Edit 1: it seems like I didn't explain myself very well. Class Foo is not an entity. Just a general purpose model that I would like to have an access to the entity manager.
Edit 2: I don't think there is an answer to my question. Basically, I wanted a class that can have access to the EntityManager without this class being called by the service manager, simply due to the fact that it may be called by a class who is also not called by the service manager. In other words, I was trying to achieve what Zend_Registry used to achieve in ZF1. I'll have to find another way of doing what I am trying to do.
I am trying to access Doctrine's entity manager in a model, in a similar way as it done in a controller:
$this->getServiceLocator()->get('Doctrine\ORM\EntityManager');
The ZF2 manual (http://framework.zend.com/manual/2.0/en/modules/zend.service-manager.quick-start.html) says:
By default, the Zend Framework MVC registers an initializer that will inject the ServiceManager instance, which is an implementation of Zend\ServiceManager\ServiceLocatorInterface, into any class implementing Zend\ServiceManager\ServiceLocatorAwareInterface.
So I created a the following class:
<?php
namespace MyModule\Model;
use Zend\ServiceManager\ServiceLocatorAwareInterface;
use Zend\ServiceManager\ServiceLocatorInterface;
class Foo implements ServiceLocatorAwareInterface
{
protected $services;
public function setServiceLocator(ServiceLocatorInterface $serviceLocator)
{
$this->services = $serviceLocator;
}
public function getServiceLocator()
{
return $this->services;
}
public function test()
{
$em = $this->getServiceLocator()->get('Doctrine\ORM\EntityManager');
}
}
Then, from another class I call this class as such:
$foo = new \MyModule\Model\Foo();
$foo->test()
which throws the following error:
PHP Fatal error: Call to a member function get() on a non-object
So, I guess I am missing something somewhere, but what? Where? How? Perhaps there is an easier to access the entity manager?
Thanks!

From your question, I see that you have mainly two misunderstandings, one about your design strategy (injecting an EntityManager on your model) and one about how things work with the service manager (ServiceLocatorAwareInterface). In my answer I'll try to focus on the second one.
Initializers are php closures that are called over each instance accessed from the Service Manager before this one returns it to you.
Here is an example of an Initializer :
// Line 146 - 150 of Zend\Mvc\Service\ServiceManagerConfig class + comments
$serviceManager->addInitializer(function ($instance) use ($serviceManager) {
if ($instance instanceof ServiceManagerAwareInterface) {
$instance->setServiceManager($serviceManager);
}
});
As you can see each time Service Manager is asked to return an instance/object that implements the ServiceManagerAwareInterface interface, it will setup/inject the Service Manager instance to it.
By the way in your previous code you omitted to implement correctly the interface as you didn't define the setServiceManager method.

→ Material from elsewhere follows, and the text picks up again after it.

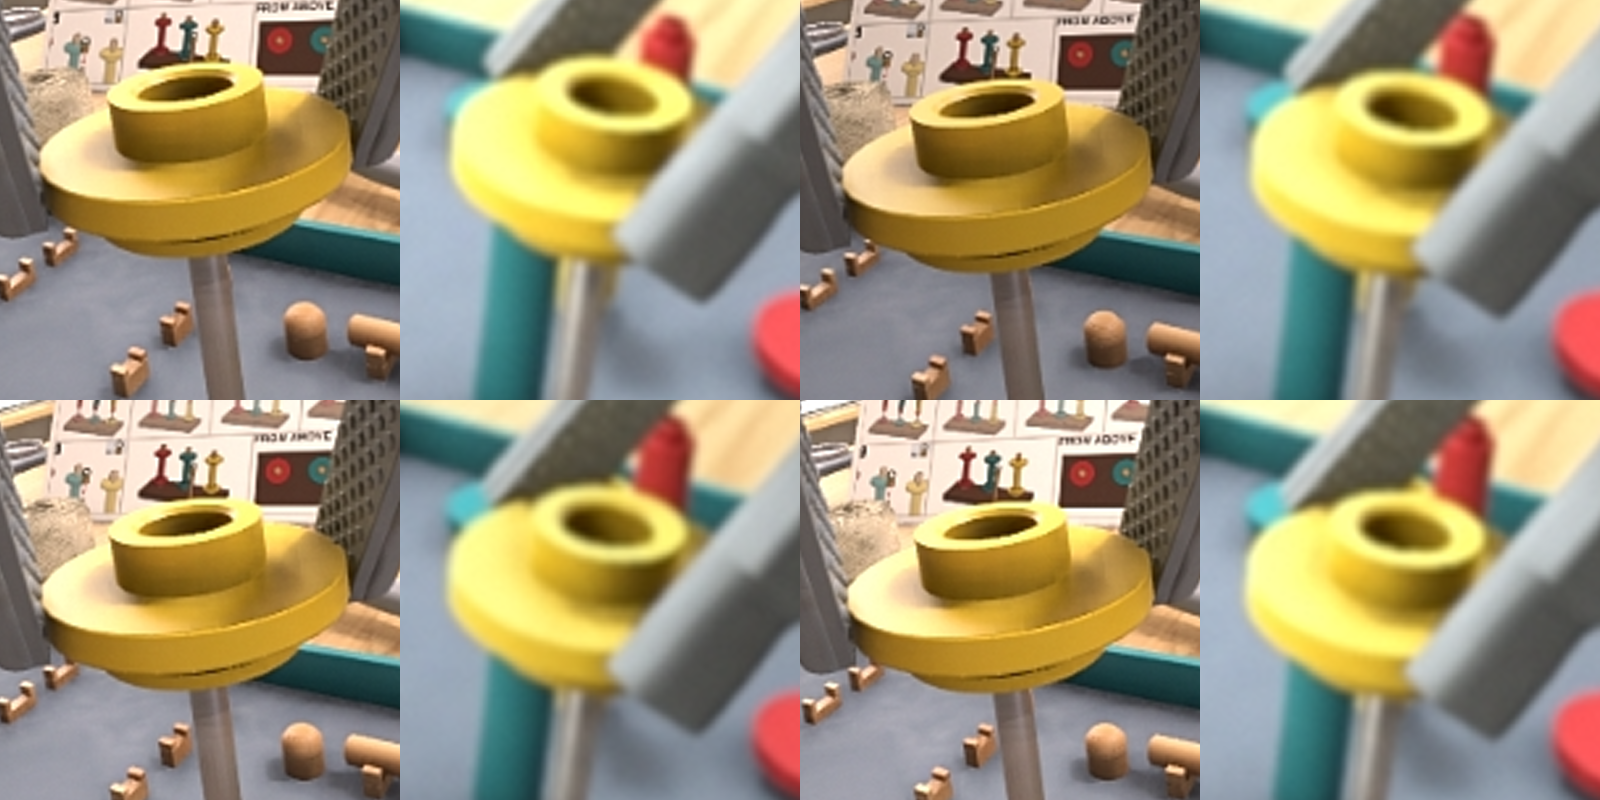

However, this is not your only problem.
First, if you want the Service Manager to inject itself in your Model, you need to call/construct your model instance from it (during this process it will call the initializers) through a factory for example if your class has complex dependencies.
[EDIT]
Example:
In your MyModule
namespace MyModule;
use Zend\ModuleManager\Feature\ServiceProviderInterface;
use MyModule\Model\Foo;
class Module implements ServiceProviderInterface{
//Previous code
public function getServiceConfig()
{
return array(
'instances' => array(
'myModelClass' => new Foo(),
),
);
}
Now, when you need a Foo instance you should call the Service Manager:
$serviceManager->get('myModelClass');
Don't forget defining setServiceManager method, otherwise your'e not correctly implementing the ServiceManagerAwareInterface!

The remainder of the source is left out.